Hopefully Anonymous, my point is that optimal is functional. If we find that our “optimal” policy is not functional, we need to expand the scope of our cost-benefit analysis.
If enough people are seriously disgusted by the possibly of compulsory trials (and I think they would be), the policy is unlikely to pass a cost-benefit test. When people balk that a particular policy will take their freedom, they are essentially saying “this policy would cause me harm, since I value my freedom.” We need to look outside the most obvious costs and benefit when we evaluate policies.
A related example: by superficial utilitarian standards, compulsory medical trials for only the lowest-income members of society might seem a better policy than randomized trials in which anyone can be chosen regardless of economic status. After all, high-income people are far more likely to be meaningfully contributing to society.

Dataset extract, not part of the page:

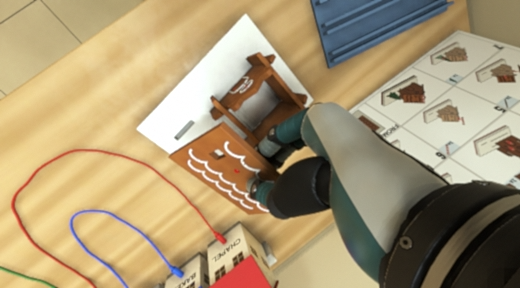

But the “poor only” law plainly violates our sense of equity and fairness, which is equivalent to saying it imposes large costs on us.
So I don’t think, as savagehenry says, that a society built on minimizing harm would be much less free, provided we define “harm” sufficiently broadly. People value their freedom too highly, and loss of freedom is quite harmful given these values.
Chapter 11 of the 9/11 commission’s report, available here, shows the commission was very wary of hindsight bias. The failure to prevent the attacks is said to represent a “failure of imagination,” meaning the intelligence community used the wrong model in evaluating terrorist threats.